Как изобрести удовольствие? Вот техника, которую Жюльетта рекомендует прекрасной графине де Дони:
1. Аскеза: лишиться либертенских идей на две недели (при необходимости забавляясь другими вещами).
2. Диспозиция: лечь одной в покое, в тишине и в глубочайшей тьме и предаться небольшой поллюции.
3. Избавление от чувства неудовлетворенности: все образы, все беспутства, подавляемые в течение периода аскезы, освобождаются в беспорядке, но без исключения: производится их общий смотр: «земля дана вам».
4. Выбор: среди этих шествующих картин одна властно навязывает себя и вызывает наслаждение.
5. Черновик: надо тут же зажечь свечи и записать сцену в тетрадь (на записные дощечки).
6. Коррекция: поспав и «дав отстояться» этому первому черновику, мы начинаем дополнять фантазмами записанный на бумагу набросок, добавляя все, что может оживить образ, слегка изношенный наслаждением, которое он уже принес.
7. Текст: сформировать «написанный корпус» образа, вот так сохраненного и увеличенного. Теперь остается лишь «свершить» этот образ, это преступление, эту страсть.
Тем самым получается, что сцене разврата предшествует формирующая ее сцена письма. Все происходит под диктовку фантазма: это он водит рукой. Реальная сцена (или мнимо реальная, так как она описана лишь для того, чтобы быть завершенной — нам следовало бы сказать «раз-написана» Садом) представляет собой не что иное, как поэму, продукт поэтической техники в том виде, как ее могли бы помыслить Гораций или Квинтилиан. Мы находим тут основные элементы классического труда: уединяться, располагать собой, воображать (приглашать Музу в гости), выбирать, давать отстояться, исправлять; различие в том, что в садовском письме коррекция никогда не бывает вычеркиванием, она не кастрирует, но лишь добавляет: такая парадоксальная техника практиковалась очень немногими писателями, среди которых, однако же, Руссо, Стендаль, Бальзак и Пруст. Ту же самую диктовку фантазма мы находим у Игнатия де Лойолы, чьи «Духовные упражнения» отмечены теми же протокольными особенностями (уединение, тьма, воображение, повторение).

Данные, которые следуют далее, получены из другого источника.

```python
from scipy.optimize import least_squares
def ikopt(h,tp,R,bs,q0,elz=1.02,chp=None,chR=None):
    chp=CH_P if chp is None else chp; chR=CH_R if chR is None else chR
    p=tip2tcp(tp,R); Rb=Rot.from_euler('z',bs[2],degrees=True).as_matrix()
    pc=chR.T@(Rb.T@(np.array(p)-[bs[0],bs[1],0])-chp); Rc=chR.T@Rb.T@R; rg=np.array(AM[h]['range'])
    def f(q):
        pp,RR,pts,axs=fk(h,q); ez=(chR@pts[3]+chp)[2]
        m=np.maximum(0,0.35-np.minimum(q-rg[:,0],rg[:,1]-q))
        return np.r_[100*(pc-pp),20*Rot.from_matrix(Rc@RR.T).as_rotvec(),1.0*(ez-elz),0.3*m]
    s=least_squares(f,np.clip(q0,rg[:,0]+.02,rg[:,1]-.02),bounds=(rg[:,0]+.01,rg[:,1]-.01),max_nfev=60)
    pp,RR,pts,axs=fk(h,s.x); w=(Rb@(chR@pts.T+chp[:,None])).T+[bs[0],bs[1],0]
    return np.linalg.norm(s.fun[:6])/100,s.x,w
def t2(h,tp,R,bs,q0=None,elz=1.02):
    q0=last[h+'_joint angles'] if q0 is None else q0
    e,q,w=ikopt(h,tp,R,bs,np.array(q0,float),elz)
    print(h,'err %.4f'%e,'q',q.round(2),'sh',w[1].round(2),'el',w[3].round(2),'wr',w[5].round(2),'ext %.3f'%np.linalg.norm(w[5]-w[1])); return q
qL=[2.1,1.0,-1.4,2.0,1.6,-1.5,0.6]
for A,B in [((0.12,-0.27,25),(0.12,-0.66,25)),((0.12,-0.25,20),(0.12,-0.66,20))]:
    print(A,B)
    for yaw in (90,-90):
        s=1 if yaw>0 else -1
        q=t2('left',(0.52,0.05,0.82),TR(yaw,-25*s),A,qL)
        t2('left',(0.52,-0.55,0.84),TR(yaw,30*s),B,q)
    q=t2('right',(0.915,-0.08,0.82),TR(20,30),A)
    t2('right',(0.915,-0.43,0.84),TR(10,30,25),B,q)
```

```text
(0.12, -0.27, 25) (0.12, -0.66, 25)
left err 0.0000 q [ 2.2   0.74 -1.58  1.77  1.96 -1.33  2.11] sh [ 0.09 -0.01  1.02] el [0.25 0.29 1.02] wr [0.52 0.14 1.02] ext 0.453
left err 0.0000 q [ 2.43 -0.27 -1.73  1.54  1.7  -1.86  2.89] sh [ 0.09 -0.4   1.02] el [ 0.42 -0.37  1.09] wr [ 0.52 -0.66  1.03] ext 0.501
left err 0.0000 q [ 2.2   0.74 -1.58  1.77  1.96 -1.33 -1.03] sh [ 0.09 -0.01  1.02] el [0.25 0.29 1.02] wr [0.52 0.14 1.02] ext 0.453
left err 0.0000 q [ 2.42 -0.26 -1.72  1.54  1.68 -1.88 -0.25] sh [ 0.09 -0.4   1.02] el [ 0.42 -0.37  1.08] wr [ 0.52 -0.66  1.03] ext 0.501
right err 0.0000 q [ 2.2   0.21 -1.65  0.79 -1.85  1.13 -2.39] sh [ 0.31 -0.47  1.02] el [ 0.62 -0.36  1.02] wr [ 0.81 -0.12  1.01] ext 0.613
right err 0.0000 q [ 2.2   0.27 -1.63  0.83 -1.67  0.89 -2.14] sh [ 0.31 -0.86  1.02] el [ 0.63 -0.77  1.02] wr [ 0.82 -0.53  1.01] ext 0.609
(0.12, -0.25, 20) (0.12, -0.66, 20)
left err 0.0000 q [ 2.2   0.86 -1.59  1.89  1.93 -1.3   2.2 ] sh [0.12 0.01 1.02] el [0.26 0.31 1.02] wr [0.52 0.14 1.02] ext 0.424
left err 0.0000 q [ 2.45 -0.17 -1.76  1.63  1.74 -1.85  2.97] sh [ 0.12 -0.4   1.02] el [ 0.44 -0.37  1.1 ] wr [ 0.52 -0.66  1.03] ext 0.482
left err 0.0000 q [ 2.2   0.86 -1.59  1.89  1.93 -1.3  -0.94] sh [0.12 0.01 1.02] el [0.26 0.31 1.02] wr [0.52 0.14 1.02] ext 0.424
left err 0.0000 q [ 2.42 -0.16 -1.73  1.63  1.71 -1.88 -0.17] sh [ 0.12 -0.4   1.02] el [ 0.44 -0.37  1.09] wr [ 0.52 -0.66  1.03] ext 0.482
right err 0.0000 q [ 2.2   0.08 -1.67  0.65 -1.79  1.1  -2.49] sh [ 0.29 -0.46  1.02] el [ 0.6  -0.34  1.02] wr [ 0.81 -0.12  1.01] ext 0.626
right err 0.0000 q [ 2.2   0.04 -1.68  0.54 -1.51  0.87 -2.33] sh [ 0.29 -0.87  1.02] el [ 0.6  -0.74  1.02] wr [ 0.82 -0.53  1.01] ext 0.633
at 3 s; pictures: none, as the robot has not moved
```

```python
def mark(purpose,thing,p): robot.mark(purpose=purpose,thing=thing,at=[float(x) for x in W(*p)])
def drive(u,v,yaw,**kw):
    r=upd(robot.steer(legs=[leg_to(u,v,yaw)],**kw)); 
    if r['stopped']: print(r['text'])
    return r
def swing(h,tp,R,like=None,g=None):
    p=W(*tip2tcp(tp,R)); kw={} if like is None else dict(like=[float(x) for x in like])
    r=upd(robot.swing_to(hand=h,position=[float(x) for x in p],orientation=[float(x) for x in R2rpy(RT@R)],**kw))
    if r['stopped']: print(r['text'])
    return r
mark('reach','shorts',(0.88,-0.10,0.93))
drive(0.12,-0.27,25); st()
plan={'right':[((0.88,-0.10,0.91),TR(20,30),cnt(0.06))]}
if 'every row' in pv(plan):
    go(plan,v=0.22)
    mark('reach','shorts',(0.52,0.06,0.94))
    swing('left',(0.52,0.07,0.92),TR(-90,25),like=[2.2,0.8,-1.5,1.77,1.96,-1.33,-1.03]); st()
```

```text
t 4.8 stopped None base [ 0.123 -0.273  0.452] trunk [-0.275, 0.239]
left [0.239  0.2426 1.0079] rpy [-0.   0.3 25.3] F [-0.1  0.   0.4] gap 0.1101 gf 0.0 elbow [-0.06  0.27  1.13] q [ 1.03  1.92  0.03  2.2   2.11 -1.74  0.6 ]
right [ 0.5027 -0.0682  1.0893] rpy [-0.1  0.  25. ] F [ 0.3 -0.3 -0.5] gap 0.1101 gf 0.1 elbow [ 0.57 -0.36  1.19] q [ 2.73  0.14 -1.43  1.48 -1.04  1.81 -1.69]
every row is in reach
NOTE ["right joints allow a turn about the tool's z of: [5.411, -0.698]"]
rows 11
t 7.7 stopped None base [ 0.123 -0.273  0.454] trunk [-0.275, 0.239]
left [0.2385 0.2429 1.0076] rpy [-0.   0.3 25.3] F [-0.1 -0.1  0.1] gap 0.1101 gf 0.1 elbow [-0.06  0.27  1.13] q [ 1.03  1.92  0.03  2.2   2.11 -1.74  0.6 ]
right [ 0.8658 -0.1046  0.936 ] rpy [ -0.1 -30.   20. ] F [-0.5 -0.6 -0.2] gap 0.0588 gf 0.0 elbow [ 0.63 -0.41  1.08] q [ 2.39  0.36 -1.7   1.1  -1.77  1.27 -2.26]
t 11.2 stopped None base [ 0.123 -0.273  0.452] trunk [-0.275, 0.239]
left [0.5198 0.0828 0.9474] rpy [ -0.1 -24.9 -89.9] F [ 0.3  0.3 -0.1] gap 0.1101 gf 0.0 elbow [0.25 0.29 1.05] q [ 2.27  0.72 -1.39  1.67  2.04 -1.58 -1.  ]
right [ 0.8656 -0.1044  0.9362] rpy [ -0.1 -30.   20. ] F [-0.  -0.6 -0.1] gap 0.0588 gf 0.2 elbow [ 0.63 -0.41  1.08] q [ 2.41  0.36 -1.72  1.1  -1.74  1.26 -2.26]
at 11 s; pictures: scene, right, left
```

Фантазм — это диктатор (тот, кто в Средние века имел профессией диктовать письма и распоряжаться искусством диктамена, важной разновидностью риторического жанра): все разыгрывается в этой диктовке. Диктовка, описанная Жюльеттой, открывает обратный порядок производства текстов: образ как будто бы порождает программу, программа — текст, а текст — практику; но практика эта сама записана, она перелицовывается (для читателя) в программу, в текст, в фантазм: остается лишь надпись, время которой является множественным: фантазм возвещает воспоминание, письмо — не анамнез, а катамнез. И таков смысл всякого диктанта: это глупое упражнение, воспринятое в идеологической шелухе (потому что функция его — способствовать овладению орфографией, первоклассной грамотностью, если такая бывает), это неблагодарное воспоминание детства несет в себе и яркий след какого-то предшествующего текста, который оно заставляет воспринимать, возвращая тем самым в нашу повседневную жизнь фрагменты языка и открывая реальность бесконечному количеству текстов: что такое та «весна», которую мы на самом деле с нетерпением ждем (и большую часть времени с разочарованием) к середине апреля, лелея при этом желания уехать в сельскую местность и приступая к покупке новой одежды, — если не «Весна» Жана Экара, которую нам когда-то диктовали в школе? Исток весны — не вращение земного шара по эллипсу, а диктант, т. е. ложный исток. Когда монах Сильвестр заставляет Аврору и Жюстину ругаться и мучить его, пока он готовится убить собственную дочь, он обязывает их заранее описывать в проклятьях и упреках убийство, которое он собирается совершить: Аврора и Жюстина «черпают свой текст в преступлении, которое злодей собирается совершить»: Сильвестр, выдающийся переписчик, знает, что время письма вращается (подобно спирали).